For her upcoming show “Nothing to iron” we visited Nadine Lohof in her Studio in Berlin. Together we explored the inspirations, techniques and philosophy behind her work. You can find the full interview below.
What inspired this show and it’s title?

“The show is called ‘Nothing to iron’ and this painting that you see here next to me on my right side inspired that title. I started this work with a figure from Picasso which in German is called “die Büglerin”. It depicts a woman with a crouched back which is doing some ironing, it’s from his blue period. I stole this figure and then added some others that are standing around this ironing board. “Nothing to iron” comes from the notion that as a human being you always try to hide something, or you try to even something out. I think I’d like to play with this notion of raising the question: What is authenticity?

What interests me is: What is reality? What do we hide and what do we show to other people? With the ironing you try to make your clothes very neat, then you go out and can hide in what you wear. What you choose to wear allows you to play a character. All this also influences this show. It is a very interesting point for me to ask these questions. What am I? What are you? And what do I try to say and what do I try not to say.”

What is your creative process like?

would say there’s a lot going on in my mind. I see the process of
creating art as a form of digestion. And I would say that there is a lot
of art history in my work as well. Sometimes I form these figures or
characters in my head that I end up painting. There’s also a lot of
inspiration in daily situations that I maybe see when I’m outside. Weird
people walking around or funny moments that I find inspiring. Inspiration can really come from everything for me.

How have other artists influenced your work?

“Oh, I think about this a lot. I mean I love to look at art and there’s a lot of things that I love about Picasso and Baselitz. There is Rose Wylie, which I like a lot and there is Tony Matelli, he’s a New York based artist that mainly works in sculpture and he’s amazing. There are just too many names to mention I must say.”

What is the process of composition in your work?

“I think I work very intuitive. I never do an outline or something like that. Maybe I start with a face that inspired me. Sometimes I start with acrylics but mostly I start with oils. It can be a face or a small detail that I start with and then the composition comes to life. I think that the process of painting itself is very interesting for me. That I really don’t know which direction it will go and maybe don’t even know what colors I will choose. I start painting but everything can change. I add another color that it didn’t have in my mind before and some new form is coming to life. I try to play with this and just enjoy the process in itself.”

How long does it usually take you to paint one painting?

depends on the painting I must say. Sometimes it only takes a day,
sometimes it takes a year. It depends on how I paint, what paint I use.
This can be very different, and I like to play with that. So sometimes
I’m very fast and sometimes I’m very slow.”

What exactly inspired you to start doing sculptures alongside your paintings?

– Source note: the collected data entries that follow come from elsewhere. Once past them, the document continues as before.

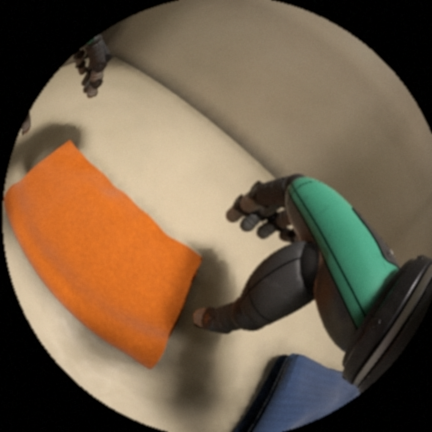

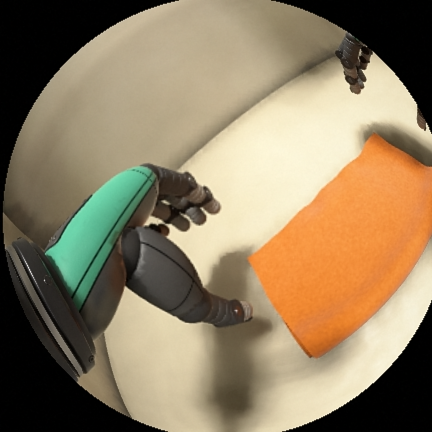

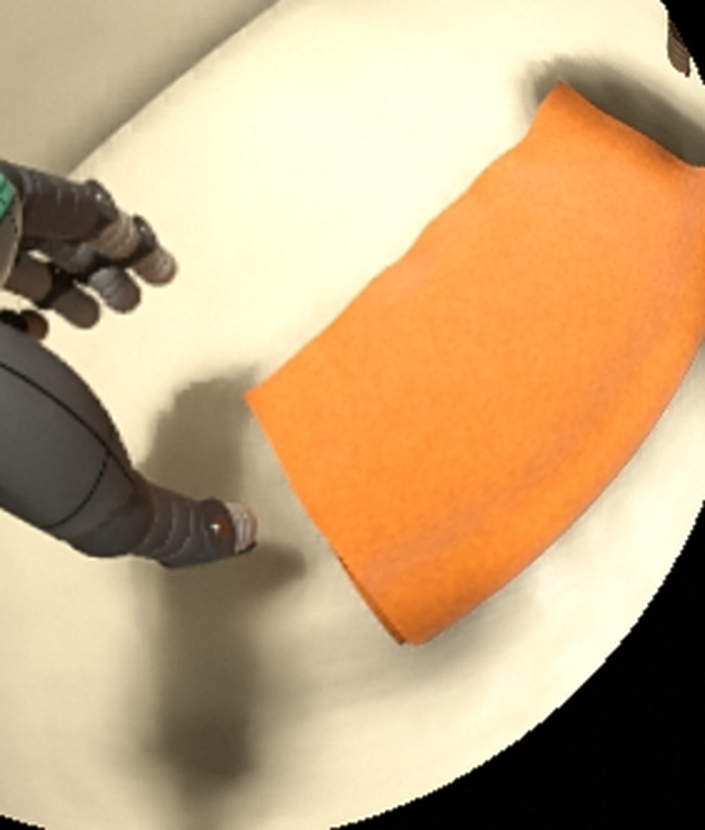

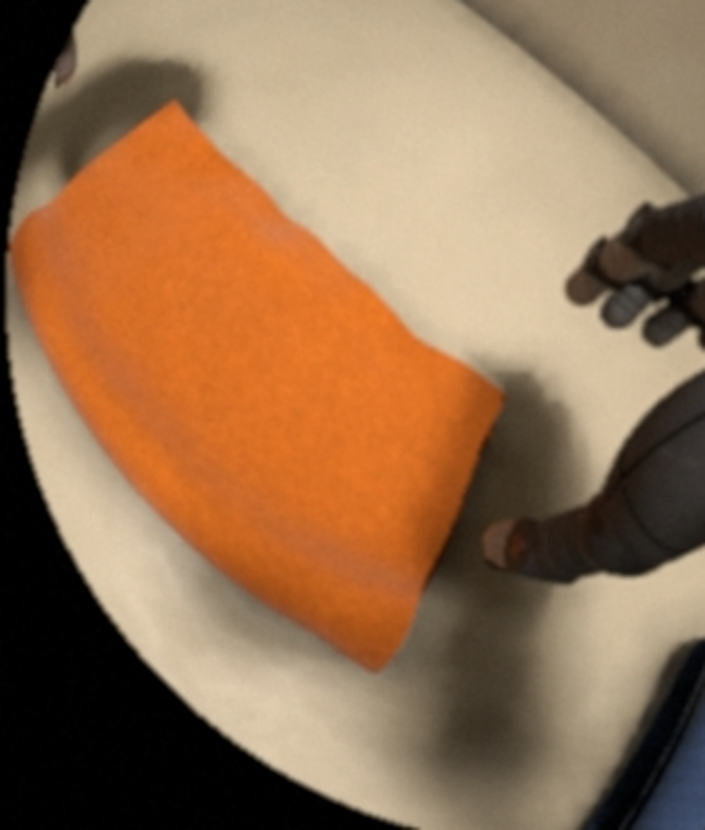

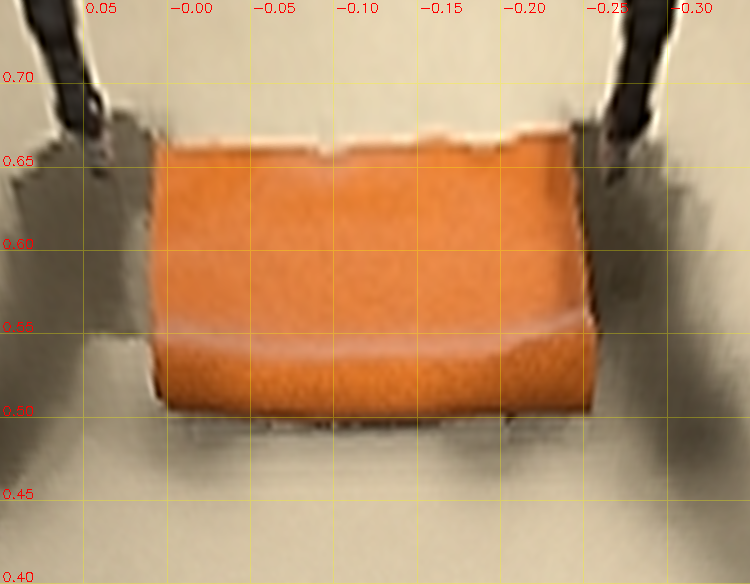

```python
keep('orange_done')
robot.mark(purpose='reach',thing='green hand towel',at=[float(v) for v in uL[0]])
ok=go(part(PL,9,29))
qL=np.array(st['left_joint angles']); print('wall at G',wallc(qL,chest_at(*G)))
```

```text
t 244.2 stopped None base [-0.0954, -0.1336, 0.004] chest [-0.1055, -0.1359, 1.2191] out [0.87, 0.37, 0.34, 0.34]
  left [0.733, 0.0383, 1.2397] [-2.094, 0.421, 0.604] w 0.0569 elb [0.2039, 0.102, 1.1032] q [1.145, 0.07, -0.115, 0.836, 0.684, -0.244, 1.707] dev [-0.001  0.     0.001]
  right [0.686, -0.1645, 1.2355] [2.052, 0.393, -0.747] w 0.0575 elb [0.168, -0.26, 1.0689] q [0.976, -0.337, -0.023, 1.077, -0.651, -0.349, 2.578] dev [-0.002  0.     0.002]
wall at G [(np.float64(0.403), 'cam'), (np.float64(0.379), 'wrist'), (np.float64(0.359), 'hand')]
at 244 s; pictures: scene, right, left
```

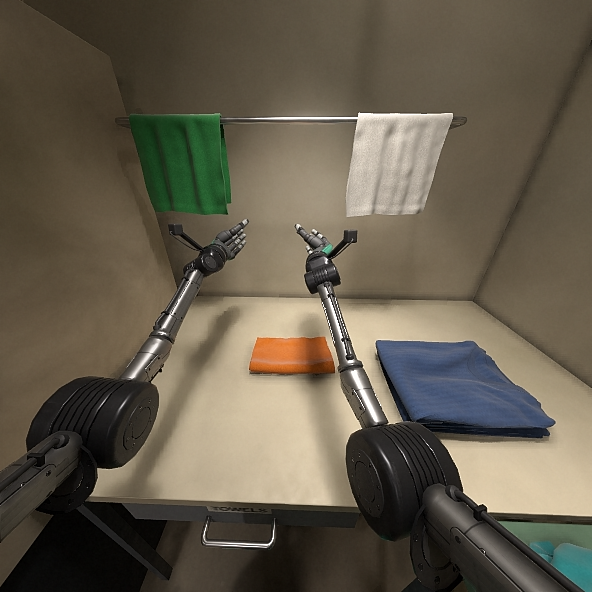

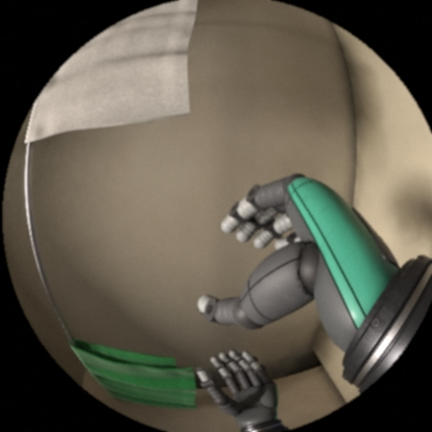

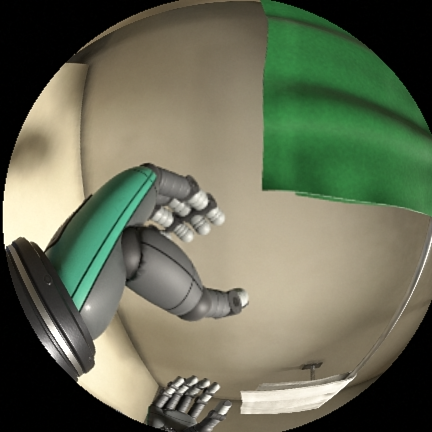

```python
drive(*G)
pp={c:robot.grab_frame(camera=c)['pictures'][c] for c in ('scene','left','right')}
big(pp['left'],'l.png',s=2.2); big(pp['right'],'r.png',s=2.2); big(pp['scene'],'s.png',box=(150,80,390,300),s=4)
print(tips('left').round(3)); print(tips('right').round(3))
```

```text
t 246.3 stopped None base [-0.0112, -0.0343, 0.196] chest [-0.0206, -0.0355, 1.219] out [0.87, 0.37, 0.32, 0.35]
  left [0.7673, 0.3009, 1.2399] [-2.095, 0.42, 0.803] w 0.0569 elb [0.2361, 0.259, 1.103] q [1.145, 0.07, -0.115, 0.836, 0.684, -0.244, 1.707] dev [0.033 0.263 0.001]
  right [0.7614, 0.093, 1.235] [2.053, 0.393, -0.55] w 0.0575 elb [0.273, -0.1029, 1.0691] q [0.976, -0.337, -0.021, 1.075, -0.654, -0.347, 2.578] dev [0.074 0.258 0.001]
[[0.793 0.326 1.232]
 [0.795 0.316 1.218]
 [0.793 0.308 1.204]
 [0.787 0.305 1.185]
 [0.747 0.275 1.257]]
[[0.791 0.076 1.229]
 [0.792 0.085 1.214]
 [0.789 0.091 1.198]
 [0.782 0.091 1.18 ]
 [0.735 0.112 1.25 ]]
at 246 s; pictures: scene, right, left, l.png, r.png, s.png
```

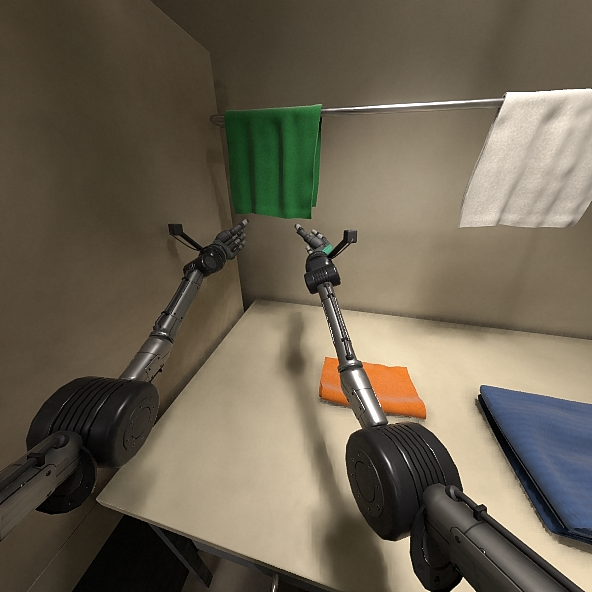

“I think I’m very much into the material. That you can really work with your hands on it. For this show I will exhibit sculptures made from soap. I think that creating these works is very interesting for me because it’s like a kneading process similar to baking a pizza. That is also what I’m doing when I’m painting, it feels like I’m cooking something. These sculptures give me the feeling of doing something with my hands and then they become very haptic objects which is why I like to work with them.”

What’s the connection between your sculptures and your paintings?

“I think it’s about leaving traces or trying to get rid of traces. The paintings are telling narratives of leaving traces or getting rid of traces and the same with the sculptures. I think the sculptures are maybe a bit more direct in this aspect than the paintings.”

What inspired you to use soap as a medium for your sculptures?

“After you eat something or you go to the bathroom, you wash your hands, and you get rid of the traces of what you just did. That’s what inspired me to work with this medium and the material is also just very haptic which I like very much.”